Se c’è un uomo che riassume in sé tutte le ambiguità e le straordinarie condizioni del Risorgimento romagnolo, quello è Aurelio Saffi: e se cerchiamo una donna, che ne riassuma l’incredibile spinta al cambiamento nei rapporti di genere, esemplare fu Giorgina Craufurd Saffi. Le loro vite, movimentate da continui esilii, da un legame quasi di apostolato con Giuseppe Mazzini, dall’esaltazione della Repubblica Romana del 1849 alla caduta delle speranze dopo i fatti di Aspromonte, ebbero forse un unico solido approdo, un porto in cui sempre ritornarono, ed entrambi finirono i loro giorni, la casa di San Varano a Forlì: lui, il triumviro eletto insieme a Mazzini e Armellini durante la breve esperienza democratica di Roma, morì lì nel 1890, lei, nobile scozzese che aveva sposato insieme al marito anche la causa repubblicana, nel 1911. Vissero entrambi in modo intenso l’adesione alla causa mazziniana: Saffi ne raccolse il testimone e ne curò la pubblicazione degli scritti dopo la morte. Giorgina fece lo stesso con la memoria del marito, ma fu anche per tutta la vita strenuamente impegnata nella costruzione dell’Italia prima e della condizione delle donne poi, come molti uomini e donne britannici, sicuramente influenzati dalla presenza dell’esiliato Mazzini a Londra per quasi tutta la sua vita. E fu proprio l’amante di Mazzini, Giuditta Sidoli, un’altra figura tra le tante di donne che animarono il complesso processo dell’unità d’Italia e che, ahimè, non vengono manco menzionate nei patri libri di Storia, a far legare per sempre la sorte di Giorgina con quella dell’Italia. Questo per evitare fraintendimenti: non fu il marito a rendere patriota Giorgina, tutt’al più fu la sua fede nella causa italiana a legarla al marito, malgrado gli ostacoli posti dal padre che malvedeva la relazione con un rifugiato italiano… va bene la causa, ma prenderci anche le figlie! Per entrare nella mentalità di questa generazione di sovversivi, rifugiati, agitatori italiani, basta ripensare alle ultime parole della cofondatrice della Giovine Italia, la Sidoli appunto, che in punto di morte rifiutò i sacramenti dicendo: «Io credo liberamente nel Dio degli esuli e dei vinti, non in quello imposto dalla Chiesa ». Insomma, non era solo il noto Garibaldi ad essere senza mediazioni nella relazione con la chiesa…
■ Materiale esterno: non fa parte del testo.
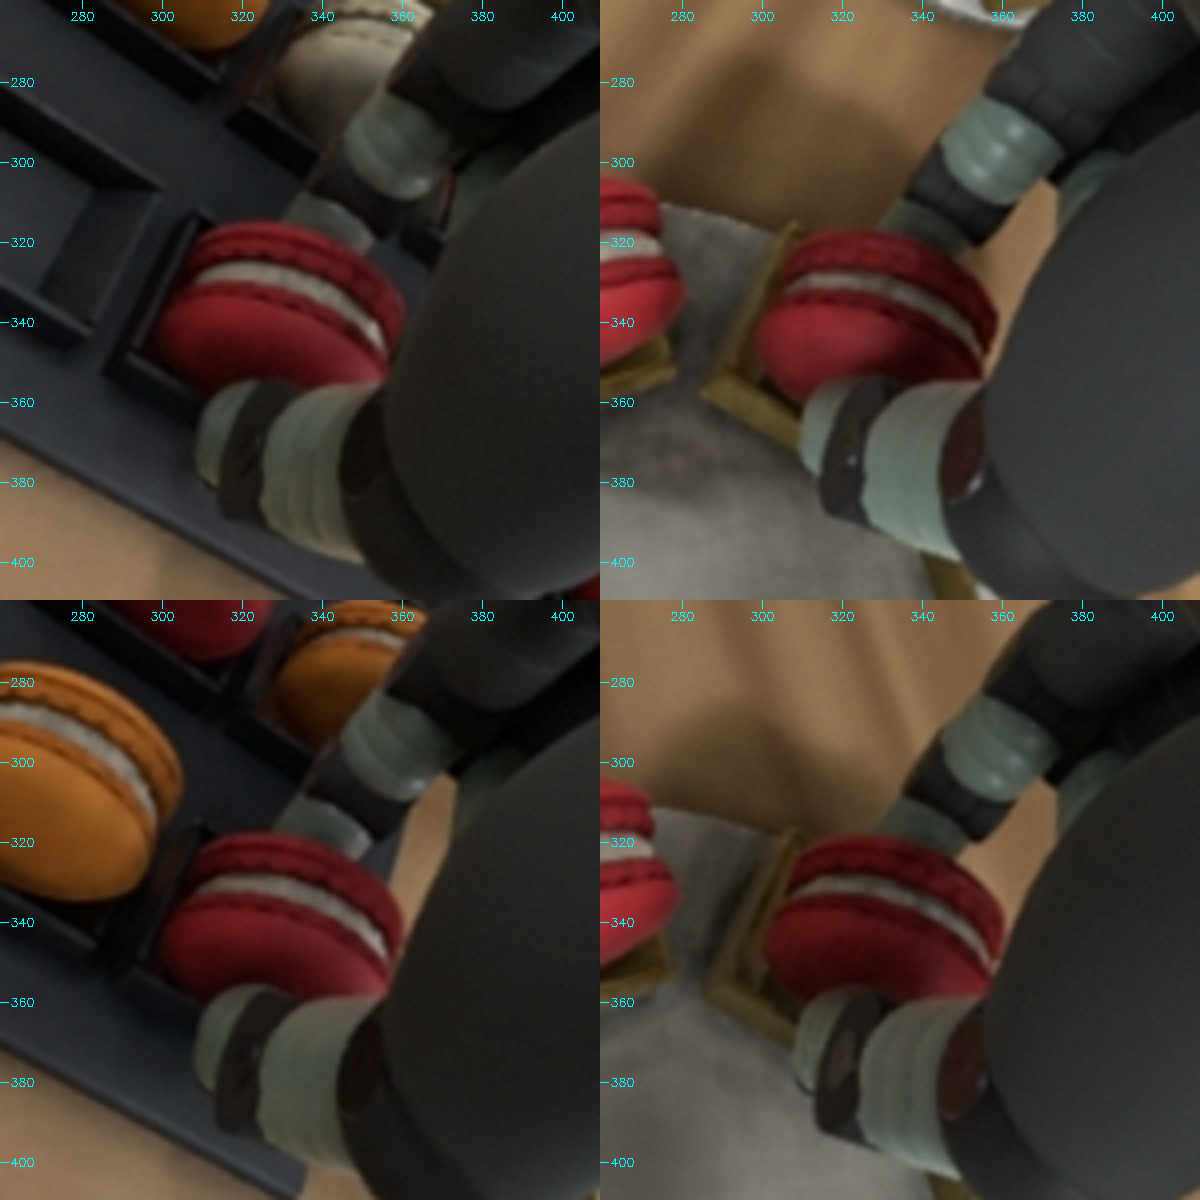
Ecco, visitare queste abitazioni, toccare con mano la sopravvivenza materiale di quel ventoso ottocento che costituì il presupposto di questo Paese che noi oggi abitiamo considerandolo scontato, permette di riavvicinarsi agli umori veri, all’esistenza carnale di uomini e donne che amarono (anche in questo sempre con intensità focosa, come se l’intensità dell’impegno politico si riversasse nella stessa misura nei battiti del cuore) e soffrirono in parti uguali. Non furono insomma solo lapidi attaccate sopra lo stipite di un portone “a futura memoria” degli smemorati.
Passeggiare nel viale sotto i tigli in una domenica primaverile verso la villa è un’esperienza che permette di tornare indietro nel tempo, in quell’ottocento così conteso e così poco romantico in senso tradizionale.
Villa Saffi fu un acquisto del nonno di Aurelio, che la destinò a residenza estiva: le vacanze di questa facoltosa famiglia furono però subito sostituite, o meglio arricchite, dalle riunioni dei carbonari che Aurelio convocava usando il nome in codice “Vendita dell’Amaranto”. La residenza, che conserva notevoli tracce della coppia sovversiva che nell’ultima parte della vita comune ne fece l’esclusiva abitazione, è anche scrigno degli anni a loro successivi che videro, per esempio il nipote Enrico Aurelio Saffi, nato nell’anno della morte del nonno omonimo, a sua volta letterato e animatore culturale di livello nazionale, scegliere sempre questo luogo come exitus, come luogo dell’ultima partenza. Egli scrisse in una sua poesia (era amico di Cardarelli con cui fondò La Ronda): In questo paese della mia adolescenza, che gli occhi/riaccolgono teneramente,/nel mattino penetrante le membra ancor del letto tiepide,/ecco i tuoi occhi nuovi…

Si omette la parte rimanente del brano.